社長を目指す方程式

逆説的に部下をやる気にさせてしまう“ヤバい”行動経済学 (3/4ページ)

井上和幸
井上和幸

 心理学者ツァイガルニクの行った実験によれば、作業タスクを途中で中断させることで、作業を継続したチームに比べて中断させられたチームは2倍、その作業について後々鮮明に記憶していたそうです。更にこれを発展させたいくつかの実験では、同様の作業中断で、興味関心が高まることが分かったと。

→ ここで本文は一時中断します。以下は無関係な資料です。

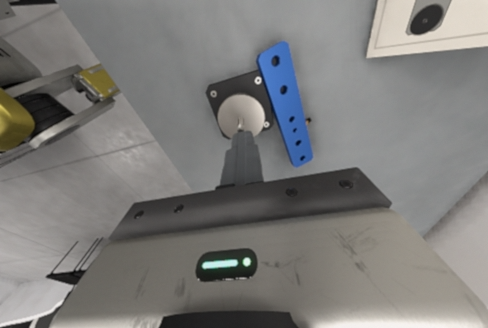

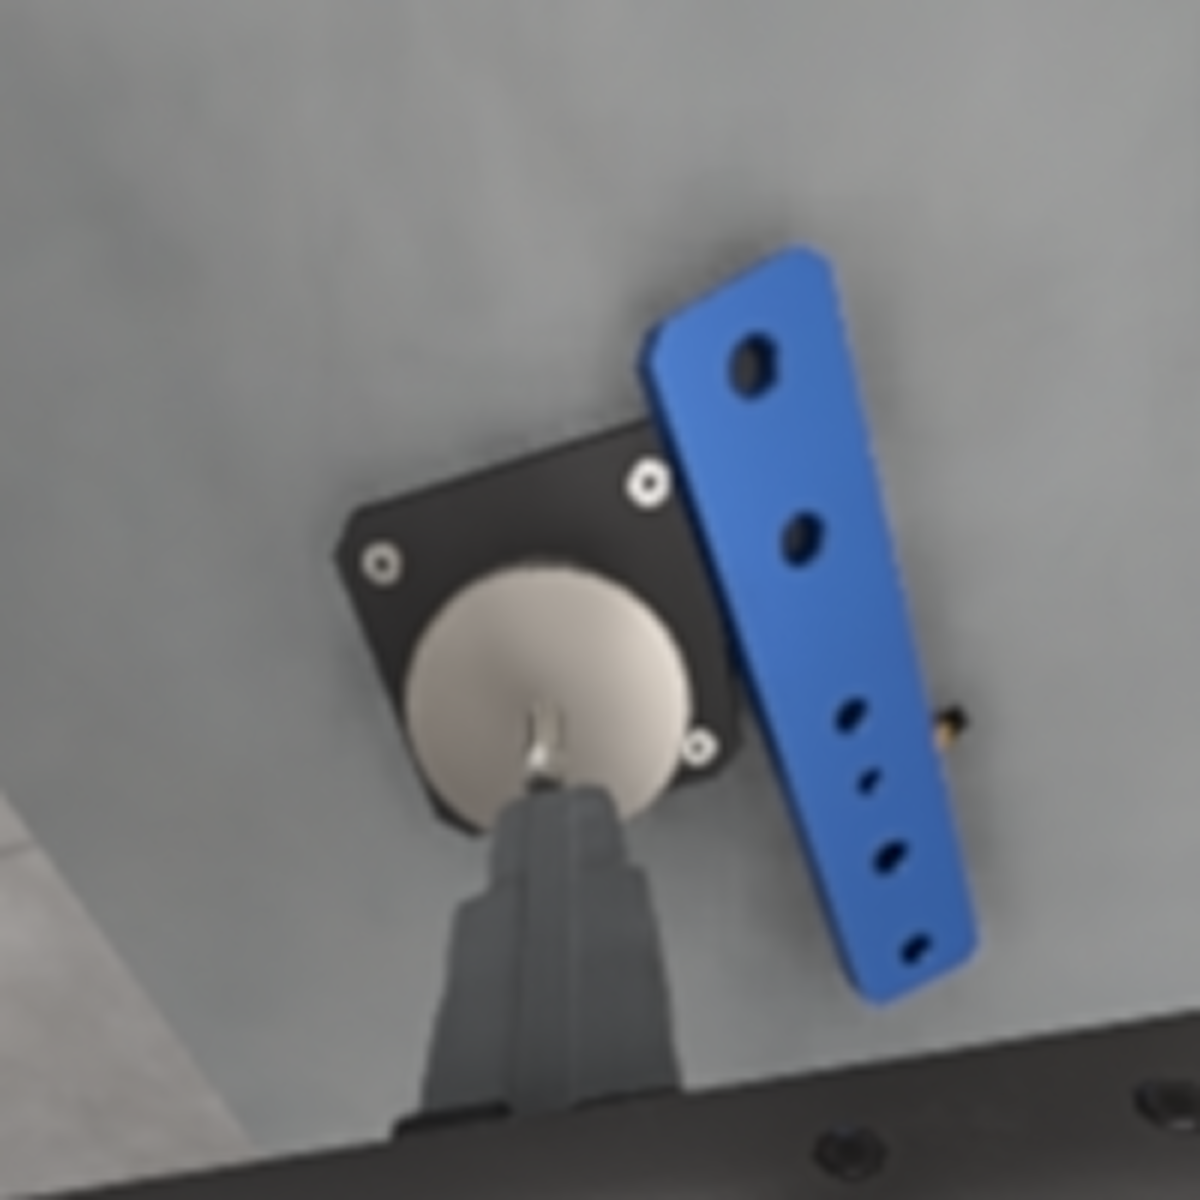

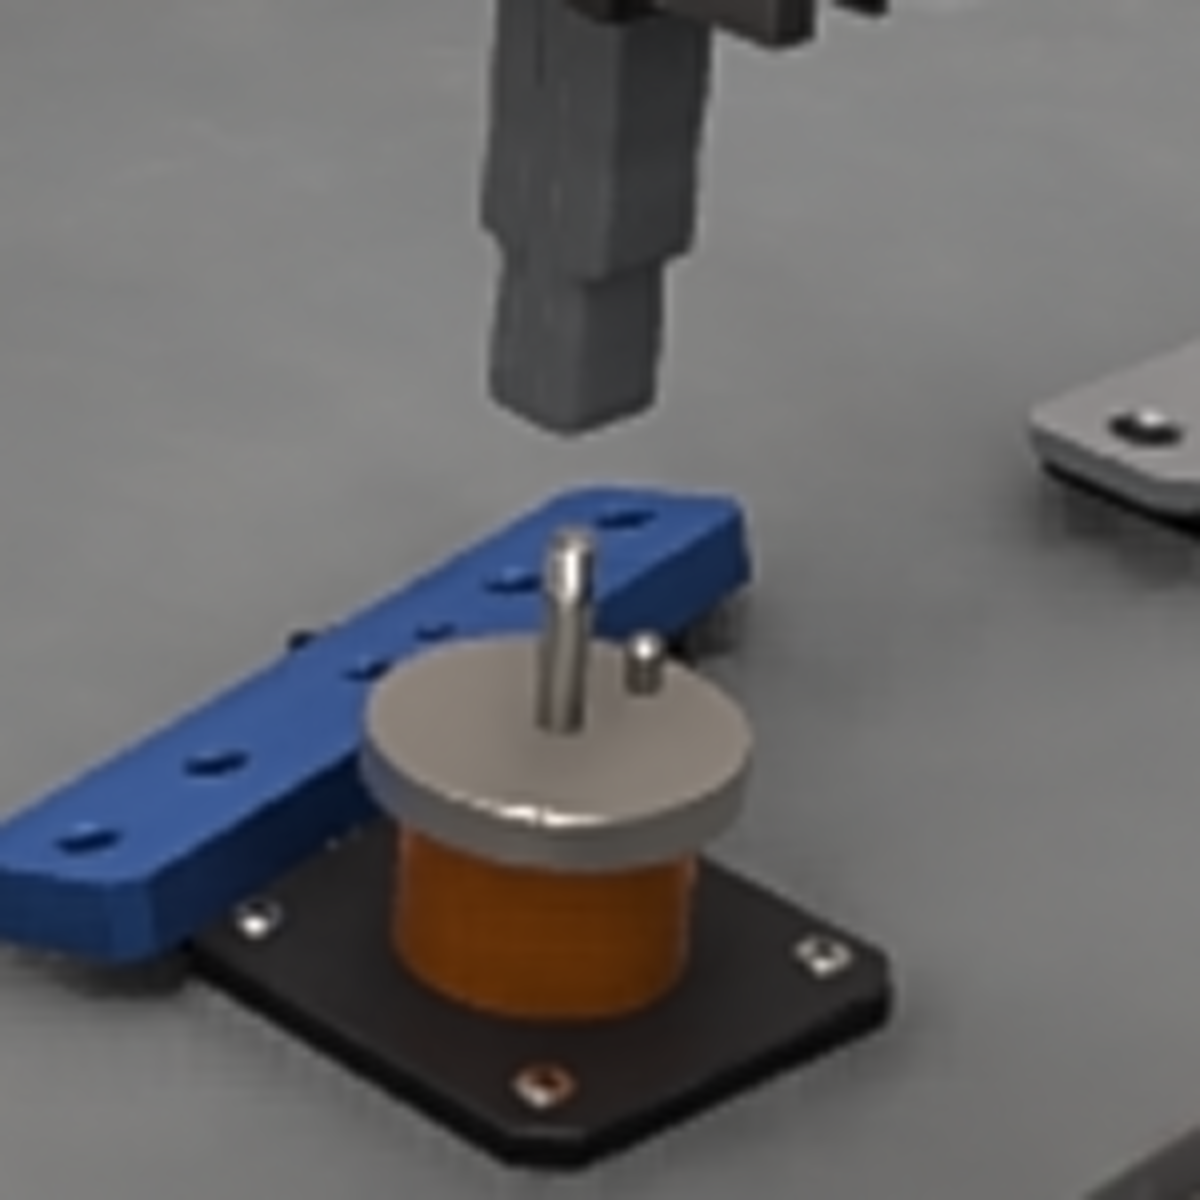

 私たちは日常、このツァイガルニク効果に“ヤラれて”います。それは、「続きはCMのあとで」「詳しくはWEBで」。「おいおい、続き見せてくれよ!」、と時にムッとしながらも、続きが気になってCM明けまでテレビに釘付けにされたり、スマホでサイト検索に行ったりしてしまいますよね。

 ノッている仕事を強制終了させられたことで、部下はその仕事への注視度合いとコミットメントを高めます。帰宅後、翌日朝まで「続きはこうやってやろう」「関係する情報、ネットや本で調べておこう」という思考・行動が発生し、翌日出社後、猛然と昨日の続きに取りかかってくれることでしょう。

 「サンクコスト効果」「保有効果」で惰性や慣れに刺激

 人は、ある程度まで進めたことを途中で捨てることに心理的な抵抗を持ちます。私は漫画も良く読むのですが(現在、30タイトルほど単行本で追っています)、その中の何タイトルかは途中で話がつまらなくなってしまっているにも関わらず、「でも25巻まで読んでるしなぁ」とそのままその後の続刊を発売されては買い続け、義務のように読んでいるものがあります…。

 プロジェクトワークなどが長期化してくると、悪意なくだれてきたり飽きてきたりするものです。そんな折に、上司の隠し玉として使える心理テクニックをご紹介します。